In January 2015 my Grena passed away and boy did I blubber like a baby. I had no idea the impact this lady had upon my life until that day of passing. As I stood there, graveside with my daughter, mom and relatives beside me I listened to everyone speak of Charlotte Maxham. My Grena had touched so many souls. Grena was a wife, a mom, a sister,  she was a poet and so much more. She lived at the farm with her husband and built it into a pretty lucrative VT business that serviced cheese and maple syrup all over the place. While I don’t know 100% about the business end of their life, I do know a lot about the motherhood and wife journey my Grena took part in.

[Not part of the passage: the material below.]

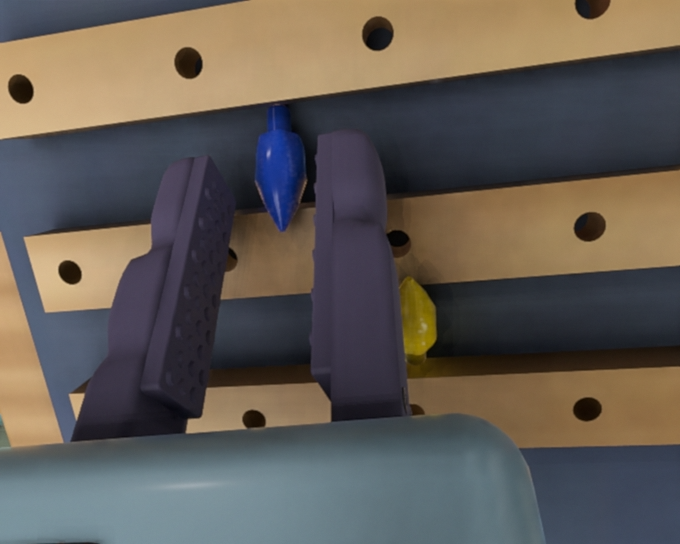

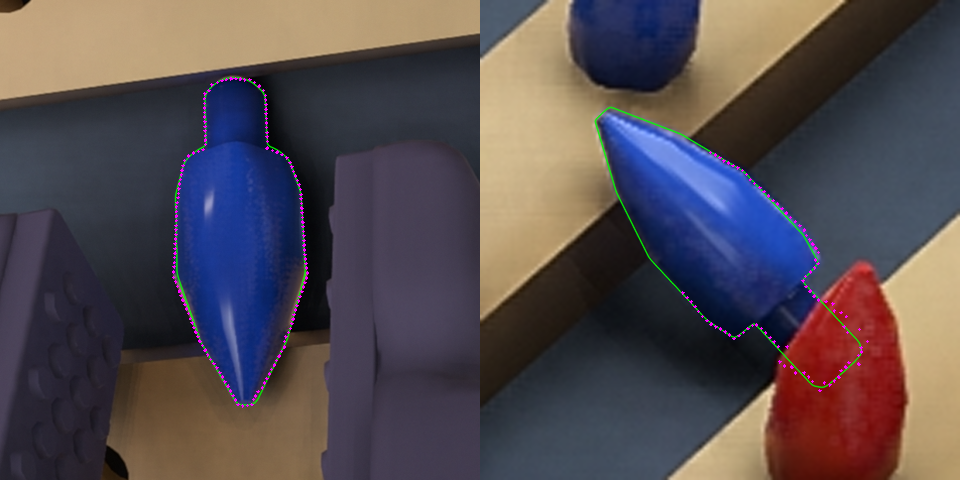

Mom Influence My Great Grandmother #mominfluence

Stories of Great Grammy

Ever since I was a young child, Grena and I would write as pen pals. Sure we didn’t see each other often and I must admit I wish I had seen her closer to her end of days for one last hug and story. I will forever have the moments of sitting with her and listening to her share her love of cats, her children and her husband. Grena was a farmer’s house wife, she cooked and cleaned and often spoke about having an allowance. I never got the feeling from Grena that her life was horrible. I recall discussing co-sleeping with Grena, so many say it’s wrong to do but I was in fact co-sleeping with my first born child. Miss Ki and I were all we had for a lot of her beginning years, as I was a single mother.  Grena would talk about how she always slept with her “babies” and since her and Great Gramps were old fashioned, they had their separate bedrooms which made co-sleeping with her babies an easy decision.

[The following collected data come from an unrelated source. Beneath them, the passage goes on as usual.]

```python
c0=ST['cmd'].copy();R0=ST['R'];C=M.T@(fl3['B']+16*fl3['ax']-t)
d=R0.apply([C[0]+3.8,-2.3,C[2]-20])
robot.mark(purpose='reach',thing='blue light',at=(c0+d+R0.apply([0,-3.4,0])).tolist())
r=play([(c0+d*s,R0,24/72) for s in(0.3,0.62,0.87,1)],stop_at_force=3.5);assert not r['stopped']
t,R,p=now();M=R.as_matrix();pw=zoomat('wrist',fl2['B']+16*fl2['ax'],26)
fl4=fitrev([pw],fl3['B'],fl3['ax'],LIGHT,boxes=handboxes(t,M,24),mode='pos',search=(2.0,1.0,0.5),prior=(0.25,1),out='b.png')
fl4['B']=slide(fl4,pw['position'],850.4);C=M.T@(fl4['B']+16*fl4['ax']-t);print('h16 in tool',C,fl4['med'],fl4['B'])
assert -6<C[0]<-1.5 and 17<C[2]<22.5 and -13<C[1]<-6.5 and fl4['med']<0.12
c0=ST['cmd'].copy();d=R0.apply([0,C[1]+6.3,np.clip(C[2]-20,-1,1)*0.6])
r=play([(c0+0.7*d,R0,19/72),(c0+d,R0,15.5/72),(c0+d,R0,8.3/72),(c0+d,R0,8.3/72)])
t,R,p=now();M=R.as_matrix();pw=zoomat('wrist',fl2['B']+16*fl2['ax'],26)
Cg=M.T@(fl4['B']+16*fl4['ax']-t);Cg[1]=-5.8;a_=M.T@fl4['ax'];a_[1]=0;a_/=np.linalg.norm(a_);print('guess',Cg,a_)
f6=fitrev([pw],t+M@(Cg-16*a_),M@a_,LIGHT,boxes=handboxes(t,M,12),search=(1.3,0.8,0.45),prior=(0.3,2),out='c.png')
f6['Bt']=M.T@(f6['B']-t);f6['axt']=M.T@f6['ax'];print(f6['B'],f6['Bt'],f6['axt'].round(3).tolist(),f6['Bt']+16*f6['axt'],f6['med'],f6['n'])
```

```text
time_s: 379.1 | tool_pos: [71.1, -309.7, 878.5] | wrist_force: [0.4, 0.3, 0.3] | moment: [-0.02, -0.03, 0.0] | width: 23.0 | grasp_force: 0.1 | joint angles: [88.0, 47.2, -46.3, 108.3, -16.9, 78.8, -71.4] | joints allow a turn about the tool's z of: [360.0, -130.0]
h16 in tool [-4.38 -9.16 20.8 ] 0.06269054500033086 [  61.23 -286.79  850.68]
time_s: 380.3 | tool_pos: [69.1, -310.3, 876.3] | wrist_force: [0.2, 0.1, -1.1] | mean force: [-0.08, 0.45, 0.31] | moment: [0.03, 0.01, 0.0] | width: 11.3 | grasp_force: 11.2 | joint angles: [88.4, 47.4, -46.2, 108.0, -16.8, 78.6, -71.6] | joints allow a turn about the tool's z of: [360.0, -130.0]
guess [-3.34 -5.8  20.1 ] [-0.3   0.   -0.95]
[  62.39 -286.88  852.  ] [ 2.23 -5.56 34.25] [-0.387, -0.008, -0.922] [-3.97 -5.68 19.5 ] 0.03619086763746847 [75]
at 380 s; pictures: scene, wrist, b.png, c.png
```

Grena loved her husband, her babies and her cats. She taught me that you hold on and stay strong because relationships always take adjustments.

What Grena Taught Me

Grena talked about her love of her husband, I could tell that they had a long road for their nearly 75 years of marriage but within that remained a deep bond and connection as husband and wife. Surely my Grena didn’t disclose all of her private details of the marriage, and one could most certainly say that they had been through quite a lot in their marriage.

Grena lit up when she talked about motherhood. This was a woman who I could fel love radiate from as she talked about being a mom to all of her babies. Grena always referred to her now adult children as her “babies”. A loving mother who had this connection that I feel is similar to how I am with my own children. Grena was an amazing old soul who saw life a bit differently from me. I always admired her stories and views of life, I was simply intrigued by this lady.

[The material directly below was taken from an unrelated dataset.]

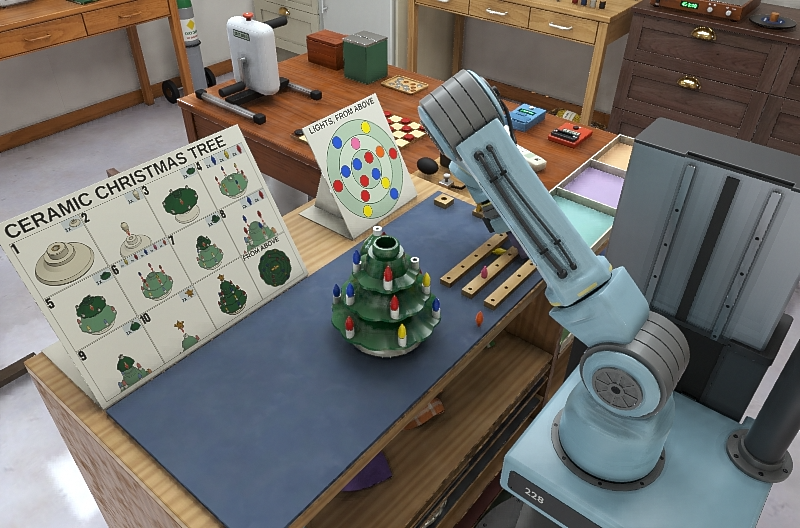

The reason I selected my Grena as one of the most influential moms in my life is because she was strong, clever, intelligent, poetic, and full of love.

Grena Was Trust

Mom Influence My Great Grandmother #mominfluenceAs I sit and review the letters from my Grena, she never sugar coated her thoughts and feelings, I trusted her to always remain honest, even at the cost of hurting my feelings. When my Grena passed she was 93 years old and I will forever cherish the moments we shared through our common love of the written word.  There’s not a day that goes by that I don’t think about Grena’s stories of motherhood and marriage. This woman influenced me in so many ways and now that I am 35 years old, those memories impact my current life of being in a relationship and raising kids.

I am often found discussing my memories of this amazing woman who lived long enough to have nearly 75 years of marriage and enjoy not only the role of being a great-grandmother, but also a great-great grandmother. This woman who had a small allowance each week still found some way to send each my children a small gift for their birthday.

R.I.P Grena, in my heart you will forever remain.

To this day, I have at least one item for each of my three children that they can go on to cherish in the memory of their great-great grandmother.

 

Grena was truly an influential woman to many and to me; she was the most influential mom I have ever had the honor to have in my life.